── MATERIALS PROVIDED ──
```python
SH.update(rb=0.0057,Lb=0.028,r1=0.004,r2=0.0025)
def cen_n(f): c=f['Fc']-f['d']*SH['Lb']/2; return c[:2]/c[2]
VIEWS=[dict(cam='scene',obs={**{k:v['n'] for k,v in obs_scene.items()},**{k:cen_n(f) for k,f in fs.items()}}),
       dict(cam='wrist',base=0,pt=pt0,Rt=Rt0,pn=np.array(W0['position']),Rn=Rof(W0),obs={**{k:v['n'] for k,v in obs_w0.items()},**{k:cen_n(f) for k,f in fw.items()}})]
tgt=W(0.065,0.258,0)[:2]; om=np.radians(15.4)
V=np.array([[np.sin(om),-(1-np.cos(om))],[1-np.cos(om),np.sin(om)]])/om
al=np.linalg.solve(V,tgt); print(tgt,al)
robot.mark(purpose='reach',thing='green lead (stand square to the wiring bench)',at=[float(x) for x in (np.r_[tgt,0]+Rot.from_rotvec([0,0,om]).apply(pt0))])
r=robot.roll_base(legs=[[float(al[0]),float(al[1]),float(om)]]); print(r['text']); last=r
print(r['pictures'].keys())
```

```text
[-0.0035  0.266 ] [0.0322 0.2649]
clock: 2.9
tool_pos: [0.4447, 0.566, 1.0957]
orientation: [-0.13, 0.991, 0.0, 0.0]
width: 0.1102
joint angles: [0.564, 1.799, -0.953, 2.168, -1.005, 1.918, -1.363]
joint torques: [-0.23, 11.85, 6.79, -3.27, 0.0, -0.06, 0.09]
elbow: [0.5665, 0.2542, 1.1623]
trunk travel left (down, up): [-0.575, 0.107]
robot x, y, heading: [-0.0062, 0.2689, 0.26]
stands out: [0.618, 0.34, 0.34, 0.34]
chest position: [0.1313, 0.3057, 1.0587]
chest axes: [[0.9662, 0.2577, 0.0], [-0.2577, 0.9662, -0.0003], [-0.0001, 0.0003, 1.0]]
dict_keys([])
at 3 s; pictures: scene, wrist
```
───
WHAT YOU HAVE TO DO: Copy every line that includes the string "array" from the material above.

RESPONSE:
       dict(cam='wrist',base=0,pt=pt0,Rt=Rt0,pn=np.array(W0['position']),Rn=Rof(W0),obs={**{k:v['n'] for k,v in obs_w0.items()},**{k:cen_n(f) for k,f in fw.items()}})]
V=np.array([[np.sin(om),-(1-np.cos(om))],[1-np.cos(om),np.sin(om)]])/om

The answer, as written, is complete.